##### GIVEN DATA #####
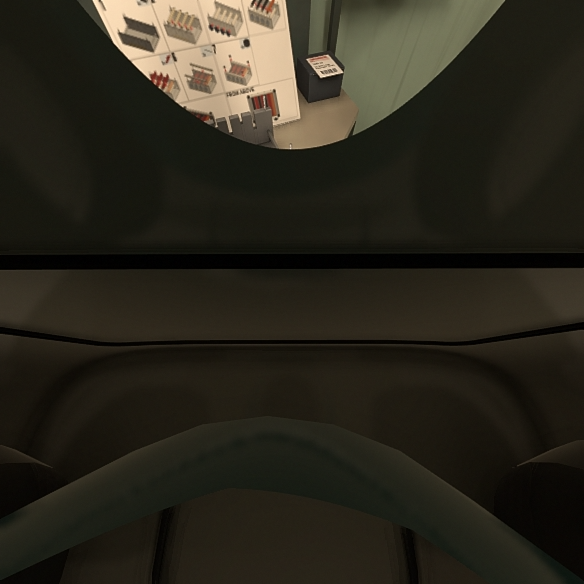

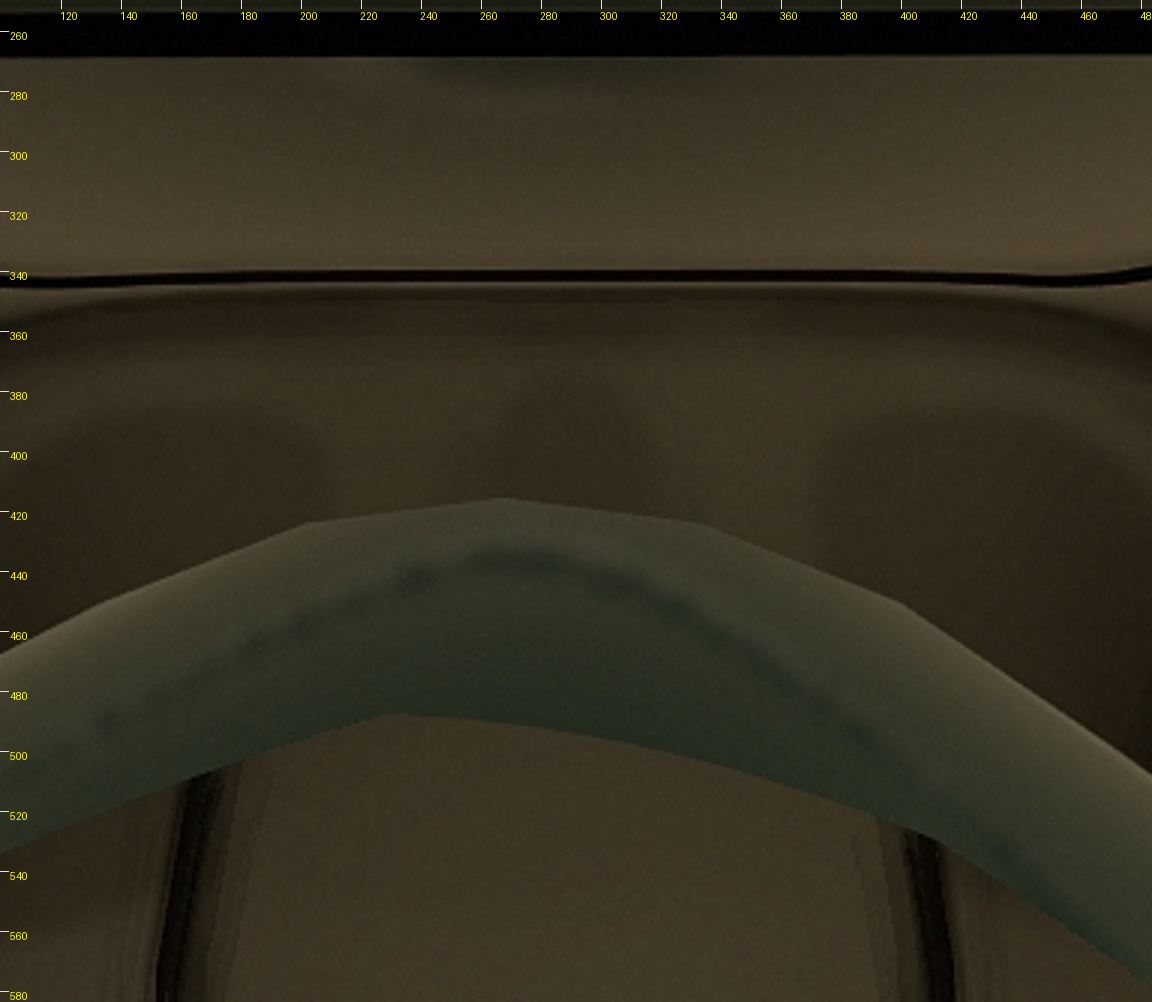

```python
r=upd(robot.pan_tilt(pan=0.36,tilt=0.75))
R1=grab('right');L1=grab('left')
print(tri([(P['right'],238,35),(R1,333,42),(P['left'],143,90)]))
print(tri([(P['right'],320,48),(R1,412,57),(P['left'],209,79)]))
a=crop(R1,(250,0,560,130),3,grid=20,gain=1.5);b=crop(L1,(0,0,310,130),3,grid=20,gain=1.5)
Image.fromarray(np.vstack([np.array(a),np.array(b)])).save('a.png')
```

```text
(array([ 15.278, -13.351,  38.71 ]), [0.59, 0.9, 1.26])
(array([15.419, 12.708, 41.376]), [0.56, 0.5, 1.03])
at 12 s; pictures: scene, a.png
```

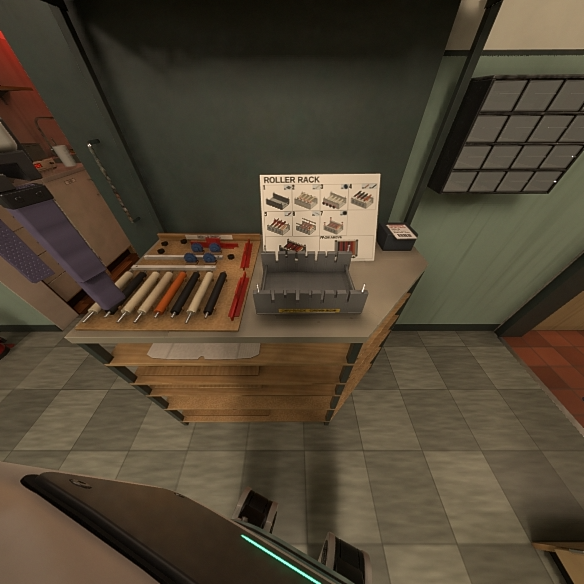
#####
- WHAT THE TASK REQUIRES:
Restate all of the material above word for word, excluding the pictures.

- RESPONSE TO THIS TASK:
```python
r=upd(robot.pan_tilt(pan=0.36,tilt=0.75))
R1=grab('right');L1=grab('left')
print(tri([(P['right'],238,35),(R1,333,42),(P['left'],143,90)]))
print(tri([(P['right'],320,48),(R1,412,57),(P['left'],209,79)]))
a=crop(R1,(250,0,560,130),3,grid=20,gain=1.5);b=crop(L1,(0,0,310,130),3,grid=20,gain=1.5)
Image.fromarray(np.vstack([np.array(a),np.array(b)])).save('a.png')
```

```text
(array([ 15.278, -13.351,  38.71 ]), [0.59, 0.9, 1.26])
(array([15.419, 12.708, 41.376]), [0.56, 0.5, 1.03])
at 12 s; pictures: scene, a.png
```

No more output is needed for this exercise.